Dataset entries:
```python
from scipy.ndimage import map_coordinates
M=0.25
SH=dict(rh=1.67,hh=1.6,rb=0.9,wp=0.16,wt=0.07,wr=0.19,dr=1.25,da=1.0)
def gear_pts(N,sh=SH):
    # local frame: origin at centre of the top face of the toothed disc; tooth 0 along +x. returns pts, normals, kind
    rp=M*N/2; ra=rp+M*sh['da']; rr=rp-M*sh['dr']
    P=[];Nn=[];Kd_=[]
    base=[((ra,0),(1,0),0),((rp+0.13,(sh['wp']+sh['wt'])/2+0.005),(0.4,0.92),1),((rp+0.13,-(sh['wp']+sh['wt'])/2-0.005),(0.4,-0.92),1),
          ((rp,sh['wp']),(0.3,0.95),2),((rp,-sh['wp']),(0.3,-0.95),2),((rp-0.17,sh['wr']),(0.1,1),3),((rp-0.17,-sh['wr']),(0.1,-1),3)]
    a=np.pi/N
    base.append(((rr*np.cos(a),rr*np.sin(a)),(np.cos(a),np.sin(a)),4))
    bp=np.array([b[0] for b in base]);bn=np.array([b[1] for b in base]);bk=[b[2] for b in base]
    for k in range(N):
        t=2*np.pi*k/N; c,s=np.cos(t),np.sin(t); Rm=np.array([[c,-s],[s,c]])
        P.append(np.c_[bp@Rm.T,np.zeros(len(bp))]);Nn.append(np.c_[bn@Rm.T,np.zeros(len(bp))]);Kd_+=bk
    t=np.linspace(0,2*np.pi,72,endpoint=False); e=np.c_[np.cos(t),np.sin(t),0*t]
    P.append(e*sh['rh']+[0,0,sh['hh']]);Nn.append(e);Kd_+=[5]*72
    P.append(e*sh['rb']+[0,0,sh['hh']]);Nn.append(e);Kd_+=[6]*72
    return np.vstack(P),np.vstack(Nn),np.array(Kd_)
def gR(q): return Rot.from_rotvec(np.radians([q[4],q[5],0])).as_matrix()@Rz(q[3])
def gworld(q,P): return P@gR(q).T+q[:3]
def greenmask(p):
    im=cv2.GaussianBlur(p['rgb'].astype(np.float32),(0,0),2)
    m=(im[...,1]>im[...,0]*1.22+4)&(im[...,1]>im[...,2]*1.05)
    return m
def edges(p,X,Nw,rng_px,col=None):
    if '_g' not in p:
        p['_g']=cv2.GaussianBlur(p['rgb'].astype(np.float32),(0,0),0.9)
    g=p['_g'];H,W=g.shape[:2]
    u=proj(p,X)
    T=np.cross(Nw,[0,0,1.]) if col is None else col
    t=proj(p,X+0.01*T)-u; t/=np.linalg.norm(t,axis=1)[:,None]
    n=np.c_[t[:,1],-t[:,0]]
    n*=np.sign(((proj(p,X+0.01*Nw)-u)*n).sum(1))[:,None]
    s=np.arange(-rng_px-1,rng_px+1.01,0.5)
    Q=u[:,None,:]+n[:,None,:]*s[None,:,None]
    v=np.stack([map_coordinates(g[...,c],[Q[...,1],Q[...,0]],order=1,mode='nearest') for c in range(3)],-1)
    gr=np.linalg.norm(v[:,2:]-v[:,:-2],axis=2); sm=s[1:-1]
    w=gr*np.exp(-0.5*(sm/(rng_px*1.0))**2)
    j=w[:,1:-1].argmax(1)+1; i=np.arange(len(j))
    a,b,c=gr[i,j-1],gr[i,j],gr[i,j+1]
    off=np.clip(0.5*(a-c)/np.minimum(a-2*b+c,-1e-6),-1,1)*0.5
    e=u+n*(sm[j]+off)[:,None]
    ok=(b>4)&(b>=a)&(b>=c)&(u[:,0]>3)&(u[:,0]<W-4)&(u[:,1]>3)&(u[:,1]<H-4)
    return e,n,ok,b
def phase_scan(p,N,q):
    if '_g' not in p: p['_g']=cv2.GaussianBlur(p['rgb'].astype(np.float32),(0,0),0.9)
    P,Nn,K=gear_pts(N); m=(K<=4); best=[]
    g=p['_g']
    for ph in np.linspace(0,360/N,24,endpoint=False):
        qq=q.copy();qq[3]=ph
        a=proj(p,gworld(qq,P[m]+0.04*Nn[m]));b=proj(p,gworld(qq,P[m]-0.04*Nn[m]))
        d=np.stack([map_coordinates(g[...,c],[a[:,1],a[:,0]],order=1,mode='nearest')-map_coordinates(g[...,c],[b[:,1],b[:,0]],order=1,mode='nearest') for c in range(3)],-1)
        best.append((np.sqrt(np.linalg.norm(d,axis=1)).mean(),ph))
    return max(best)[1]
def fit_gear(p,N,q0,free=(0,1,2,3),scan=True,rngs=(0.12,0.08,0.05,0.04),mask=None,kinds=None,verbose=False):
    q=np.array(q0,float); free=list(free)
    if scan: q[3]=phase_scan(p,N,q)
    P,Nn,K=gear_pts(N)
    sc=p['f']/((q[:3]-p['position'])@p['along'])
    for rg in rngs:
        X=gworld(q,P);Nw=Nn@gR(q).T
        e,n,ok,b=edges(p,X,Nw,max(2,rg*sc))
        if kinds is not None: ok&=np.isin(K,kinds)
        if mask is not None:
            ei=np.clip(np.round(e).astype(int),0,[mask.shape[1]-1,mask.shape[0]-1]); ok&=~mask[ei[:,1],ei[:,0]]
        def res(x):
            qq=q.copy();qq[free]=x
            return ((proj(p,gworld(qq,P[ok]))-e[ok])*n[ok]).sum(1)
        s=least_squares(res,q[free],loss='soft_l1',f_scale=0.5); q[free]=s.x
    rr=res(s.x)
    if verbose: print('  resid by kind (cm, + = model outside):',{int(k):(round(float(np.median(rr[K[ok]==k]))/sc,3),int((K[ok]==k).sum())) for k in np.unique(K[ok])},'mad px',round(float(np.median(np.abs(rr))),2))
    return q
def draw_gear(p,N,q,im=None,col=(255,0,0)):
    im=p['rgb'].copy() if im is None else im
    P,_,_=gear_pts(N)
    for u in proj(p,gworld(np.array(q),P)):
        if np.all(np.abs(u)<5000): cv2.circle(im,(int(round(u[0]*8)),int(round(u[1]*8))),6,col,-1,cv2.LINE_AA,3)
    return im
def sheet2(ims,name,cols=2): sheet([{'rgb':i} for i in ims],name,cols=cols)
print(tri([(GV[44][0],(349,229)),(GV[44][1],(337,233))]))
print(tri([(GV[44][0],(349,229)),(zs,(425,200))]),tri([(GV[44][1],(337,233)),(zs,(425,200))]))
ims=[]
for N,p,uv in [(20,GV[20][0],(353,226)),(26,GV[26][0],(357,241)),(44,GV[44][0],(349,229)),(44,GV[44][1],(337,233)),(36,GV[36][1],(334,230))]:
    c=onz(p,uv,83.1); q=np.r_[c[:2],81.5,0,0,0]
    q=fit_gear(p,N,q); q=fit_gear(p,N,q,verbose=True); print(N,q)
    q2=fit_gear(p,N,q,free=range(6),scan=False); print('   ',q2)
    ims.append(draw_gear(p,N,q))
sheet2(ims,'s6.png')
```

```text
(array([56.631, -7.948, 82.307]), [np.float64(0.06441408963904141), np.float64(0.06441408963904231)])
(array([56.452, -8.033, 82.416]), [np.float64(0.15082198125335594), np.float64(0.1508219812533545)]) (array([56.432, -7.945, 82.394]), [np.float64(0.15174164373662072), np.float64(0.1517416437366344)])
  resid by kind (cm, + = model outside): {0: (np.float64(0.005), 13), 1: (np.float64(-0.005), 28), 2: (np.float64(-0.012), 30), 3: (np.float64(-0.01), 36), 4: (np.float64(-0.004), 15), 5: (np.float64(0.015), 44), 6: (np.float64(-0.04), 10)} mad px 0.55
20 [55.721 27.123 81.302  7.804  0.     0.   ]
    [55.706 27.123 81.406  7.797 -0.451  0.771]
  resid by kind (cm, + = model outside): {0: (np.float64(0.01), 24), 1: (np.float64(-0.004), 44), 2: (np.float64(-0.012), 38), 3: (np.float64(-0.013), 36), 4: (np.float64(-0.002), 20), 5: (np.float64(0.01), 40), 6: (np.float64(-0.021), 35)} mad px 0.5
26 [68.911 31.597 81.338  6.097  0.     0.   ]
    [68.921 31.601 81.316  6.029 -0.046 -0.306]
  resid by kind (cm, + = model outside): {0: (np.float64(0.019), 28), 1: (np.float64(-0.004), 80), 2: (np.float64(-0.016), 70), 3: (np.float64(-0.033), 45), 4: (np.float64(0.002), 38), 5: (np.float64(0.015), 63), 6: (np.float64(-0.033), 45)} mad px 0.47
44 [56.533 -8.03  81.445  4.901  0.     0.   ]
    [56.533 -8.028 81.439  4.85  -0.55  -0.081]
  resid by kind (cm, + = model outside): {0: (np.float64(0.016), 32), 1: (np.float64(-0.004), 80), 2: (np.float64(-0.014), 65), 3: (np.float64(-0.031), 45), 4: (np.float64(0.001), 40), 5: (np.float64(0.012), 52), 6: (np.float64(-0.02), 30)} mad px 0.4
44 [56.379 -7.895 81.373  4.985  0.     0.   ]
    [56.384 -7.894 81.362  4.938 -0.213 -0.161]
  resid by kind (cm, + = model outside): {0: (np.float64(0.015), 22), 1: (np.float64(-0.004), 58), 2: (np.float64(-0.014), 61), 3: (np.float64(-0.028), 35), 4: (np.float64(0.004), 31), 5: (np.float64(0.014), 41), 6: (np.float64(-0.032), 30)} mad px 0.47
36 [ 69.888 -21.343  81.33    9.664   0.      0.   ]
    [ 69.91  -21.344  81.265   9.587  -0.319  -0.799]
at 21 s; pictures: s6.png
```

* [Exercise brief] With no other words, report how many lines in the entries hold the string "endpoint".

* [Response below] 2